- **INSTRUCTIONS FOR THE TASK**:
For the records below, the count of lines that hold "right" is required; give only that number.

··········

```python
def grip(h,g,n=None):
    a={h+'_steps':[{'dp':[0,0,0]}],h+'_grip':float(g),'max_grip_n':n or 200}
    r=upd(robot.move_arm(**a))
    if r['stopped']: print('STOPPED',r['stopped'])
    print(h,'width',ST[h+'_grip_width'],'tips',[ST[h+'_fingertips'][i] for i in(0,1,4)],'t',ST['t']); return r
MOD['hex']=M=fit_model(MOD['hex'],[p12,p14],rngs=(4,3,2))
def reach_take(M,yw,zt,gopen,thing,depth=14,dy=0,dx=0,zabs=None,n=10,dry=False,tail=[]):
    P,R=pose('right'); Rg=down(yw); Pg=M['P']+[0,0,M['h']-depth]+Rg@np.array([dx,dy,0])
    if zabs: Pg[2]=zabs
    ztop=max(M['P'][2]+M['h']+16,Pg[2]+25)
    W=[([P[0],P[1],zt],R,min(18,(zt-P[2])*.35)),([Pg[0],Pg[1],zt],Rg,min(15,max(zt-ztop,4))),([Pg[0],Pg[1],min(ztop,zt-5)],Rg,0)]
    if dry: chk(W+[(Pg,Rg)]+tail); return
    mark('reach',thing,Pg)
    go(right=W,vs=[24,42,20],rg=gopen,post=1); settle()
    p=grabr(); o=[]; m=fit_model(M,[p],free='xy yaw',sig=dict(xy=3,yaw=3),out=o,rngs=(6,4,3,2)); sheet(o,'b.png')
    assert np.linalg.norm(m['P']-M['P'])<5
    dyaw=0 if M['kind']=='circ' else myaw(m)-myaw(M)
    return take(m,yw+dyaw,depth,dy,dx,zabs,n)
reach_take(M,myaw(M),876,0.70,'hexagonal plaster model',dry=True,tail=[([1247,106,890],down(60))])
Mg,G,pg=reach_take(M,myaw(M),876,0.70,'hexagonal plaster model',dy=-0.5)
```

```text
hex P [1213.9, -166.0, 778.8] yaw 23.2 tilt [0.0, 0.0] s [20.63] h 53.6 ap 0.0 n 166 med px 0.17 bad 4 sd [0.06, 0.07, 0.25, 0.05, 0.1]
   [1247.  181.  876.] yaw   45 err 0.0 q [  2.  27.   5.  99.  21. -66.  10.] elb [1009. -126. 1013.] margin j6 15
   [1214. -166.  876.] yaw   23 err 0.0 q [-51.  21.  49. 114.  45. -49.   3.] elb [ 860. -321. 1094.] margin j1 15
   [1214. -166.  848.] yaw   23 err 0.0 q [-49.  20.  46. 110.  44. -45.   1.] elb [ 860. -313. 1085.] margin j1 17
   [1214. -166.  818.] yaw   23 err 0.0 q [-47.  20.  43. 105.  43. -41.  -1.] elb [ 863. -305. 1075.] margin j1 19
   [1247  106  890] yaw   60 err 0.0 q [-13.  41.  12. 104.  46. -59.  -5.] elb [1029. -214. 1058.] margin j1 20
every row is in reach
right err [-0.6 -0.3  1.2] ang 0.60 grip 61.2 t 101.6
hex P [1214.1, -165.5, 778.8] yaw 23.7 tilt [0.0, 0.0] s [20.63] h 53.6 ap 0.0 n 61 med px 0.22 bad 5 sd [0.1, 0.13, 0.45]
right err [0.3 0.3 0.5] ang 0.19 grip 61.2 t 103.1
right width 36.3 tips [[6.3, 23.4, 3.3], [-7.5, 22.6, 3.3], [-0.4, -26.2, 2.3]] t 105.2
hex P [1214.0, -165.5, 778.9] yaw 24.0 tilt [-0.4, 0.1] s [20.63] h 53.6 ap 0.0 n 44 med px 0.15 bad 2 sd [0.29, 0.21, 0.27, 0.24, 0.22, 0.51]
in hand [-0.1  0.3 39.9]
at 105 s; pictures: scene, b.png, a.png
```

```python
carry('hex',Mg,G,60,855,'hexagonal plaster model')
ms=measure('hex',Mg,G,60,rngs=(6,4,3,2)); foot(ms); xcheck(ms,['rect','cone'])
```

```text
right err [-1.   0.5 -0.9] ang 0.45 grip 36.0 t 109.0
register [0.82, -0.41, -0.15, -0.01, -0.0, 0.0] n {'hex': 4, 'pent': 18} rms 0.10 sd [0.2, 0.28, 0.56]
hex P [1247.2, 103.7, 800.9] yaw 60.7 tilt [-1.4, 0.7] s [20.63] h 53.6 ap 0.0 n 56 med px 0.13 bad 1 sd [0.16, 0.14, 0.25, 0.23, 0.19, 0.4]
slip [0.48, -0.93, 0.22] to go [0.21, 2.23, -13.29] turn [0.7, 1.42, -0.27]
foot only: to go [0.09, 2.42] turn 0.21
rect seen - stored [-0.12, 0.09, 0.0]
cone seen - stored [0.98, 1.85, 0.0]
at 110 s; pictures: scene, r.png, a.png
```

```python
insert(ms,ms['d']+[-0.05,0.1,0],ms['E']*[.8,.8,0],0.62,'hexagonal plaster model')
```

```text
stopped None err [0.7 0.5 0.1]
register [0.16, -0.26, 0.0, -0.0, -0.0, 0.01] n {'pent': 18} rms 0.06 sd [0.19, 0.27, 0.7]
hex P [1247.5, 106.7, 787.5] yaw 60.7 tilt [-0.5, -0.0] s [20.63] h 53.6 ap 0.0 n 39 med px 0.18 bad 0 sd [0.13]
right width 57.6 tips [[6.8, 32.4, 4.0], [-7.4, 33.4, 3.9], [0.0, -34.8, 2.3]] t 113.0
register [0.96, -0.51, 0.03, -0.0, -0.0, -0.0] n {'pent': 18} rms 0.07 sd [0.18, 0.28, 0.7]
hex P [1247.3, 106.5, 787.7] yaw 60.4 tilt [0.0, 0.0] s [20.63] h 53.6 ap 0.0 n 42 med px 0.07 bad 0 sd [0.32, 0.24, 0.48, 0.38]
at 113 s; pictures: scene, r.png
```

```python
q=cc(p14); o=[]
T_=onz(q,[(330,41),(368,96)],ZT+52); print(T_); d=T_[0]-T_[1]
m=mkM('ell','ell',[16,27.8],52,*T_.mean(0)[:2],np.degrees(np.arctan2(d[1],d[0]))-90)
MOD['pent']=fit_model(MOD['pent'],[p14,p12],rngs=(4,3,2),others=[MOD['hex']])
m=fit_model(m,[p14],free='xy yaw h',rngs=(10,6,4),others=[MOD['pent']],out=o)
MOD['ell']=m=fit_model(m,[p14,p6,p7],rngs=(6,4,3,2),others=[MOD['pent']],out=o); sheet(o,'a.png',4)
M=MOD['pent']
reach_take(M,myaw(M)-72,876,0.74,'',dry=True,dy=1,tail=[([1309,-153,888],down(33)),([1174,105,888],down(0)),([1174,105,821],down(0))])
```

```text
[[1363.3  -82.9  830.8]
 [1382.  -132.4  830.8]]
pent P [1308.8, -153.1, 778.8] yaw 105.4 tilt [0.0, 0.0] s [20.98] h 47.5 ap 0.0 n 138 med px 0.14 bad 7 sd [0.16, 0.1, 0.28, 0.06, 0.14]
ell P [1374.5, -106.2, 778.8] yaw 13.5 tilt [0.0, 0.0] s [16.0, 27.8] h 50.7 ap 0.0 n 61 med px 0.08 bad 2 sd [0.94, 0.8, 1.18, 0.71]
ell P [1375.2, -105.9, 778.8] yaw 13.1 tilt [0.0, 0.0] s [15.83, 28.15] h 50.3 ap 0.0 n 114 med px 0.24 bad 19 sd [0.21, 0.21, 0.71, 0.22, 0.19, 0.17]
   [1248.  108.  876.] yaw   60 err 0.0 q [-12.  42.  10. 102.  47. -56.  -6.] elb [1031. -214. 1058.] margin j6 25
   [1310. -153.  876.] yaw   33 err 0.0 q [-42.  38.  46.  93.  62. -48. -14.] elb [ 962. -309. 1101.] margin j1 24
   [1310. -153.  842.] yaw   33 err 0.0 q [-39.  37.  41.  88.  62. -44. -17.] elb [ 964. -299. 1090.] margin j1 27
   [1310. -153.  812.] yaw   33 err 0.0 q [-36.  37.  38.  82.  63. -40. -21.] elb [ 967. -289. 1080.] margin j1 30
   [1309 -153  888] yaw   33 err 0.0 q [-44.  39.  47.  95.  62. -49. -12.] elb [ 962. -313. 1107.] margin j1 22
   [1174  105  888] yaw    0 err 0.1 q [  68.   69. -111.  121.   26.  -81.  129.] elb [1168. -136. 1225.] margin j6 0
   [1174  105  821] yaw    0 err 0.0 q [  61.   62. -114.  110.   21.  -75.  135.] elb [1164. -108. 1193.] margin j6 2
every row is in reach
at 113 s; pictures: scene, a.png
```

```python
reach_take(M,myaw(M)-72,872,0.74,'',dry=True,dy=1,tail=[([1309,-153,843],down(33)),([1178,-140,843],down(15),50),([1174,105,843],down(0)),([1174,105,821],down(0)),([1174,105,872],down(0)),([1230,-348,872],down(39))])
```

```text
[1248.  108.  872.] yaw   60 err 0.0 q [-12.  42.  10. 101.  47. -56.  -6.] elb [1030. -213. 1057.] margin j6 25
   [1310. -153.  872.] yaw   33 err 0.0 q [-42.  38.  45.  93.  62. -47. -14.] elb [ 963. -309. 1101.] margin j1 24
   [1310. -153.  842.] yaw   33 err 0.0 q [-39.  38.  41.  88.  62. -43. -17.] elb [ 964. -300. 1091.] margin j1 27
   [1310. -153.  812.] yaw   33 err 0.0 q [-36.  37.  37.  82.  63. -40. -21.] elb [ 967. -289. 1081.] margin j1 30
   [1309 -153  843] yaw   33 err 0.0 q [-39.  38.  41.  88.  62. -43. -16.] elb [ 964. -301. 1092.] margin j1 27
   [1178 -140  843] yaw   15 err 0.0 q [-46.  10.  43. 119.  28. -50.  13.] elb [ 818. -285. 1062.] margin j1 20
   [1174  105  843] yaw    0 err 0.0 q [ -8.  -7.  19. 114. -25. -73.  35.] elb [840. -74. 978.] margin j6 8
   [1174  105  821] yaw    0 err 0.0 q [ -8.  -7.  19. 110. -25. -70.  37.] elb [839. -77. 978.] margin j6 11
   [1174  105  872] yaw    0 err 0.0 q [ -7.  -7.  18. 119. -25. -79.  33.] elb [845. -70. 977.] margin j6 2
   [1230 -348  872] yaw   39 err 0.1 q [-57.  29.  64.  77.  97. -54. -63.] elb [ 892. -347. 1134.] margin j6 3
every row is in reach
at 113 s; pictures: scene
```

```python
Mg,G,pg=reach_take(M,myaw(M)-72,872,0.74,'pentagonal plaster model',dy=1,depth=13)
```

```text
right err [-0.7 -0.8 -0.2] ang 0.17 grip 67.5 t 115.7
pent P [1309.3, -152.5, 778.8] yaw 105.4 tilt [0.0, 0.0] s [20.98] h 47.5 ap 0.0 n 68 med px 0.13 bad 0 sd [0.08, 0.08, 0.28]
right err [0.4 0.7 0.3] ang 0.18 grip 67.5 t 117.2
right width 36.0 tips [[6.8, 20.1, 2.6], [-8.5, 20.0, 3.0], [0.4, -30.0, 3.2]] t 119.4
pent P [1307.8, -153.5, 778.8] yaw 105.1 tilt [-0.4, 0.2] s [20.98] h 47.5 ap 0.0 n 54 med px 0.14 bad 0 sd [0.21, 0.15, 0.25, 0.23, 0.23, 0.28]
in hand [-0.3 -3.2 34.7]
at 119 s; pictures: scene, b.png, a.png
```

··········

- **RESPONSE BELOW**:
10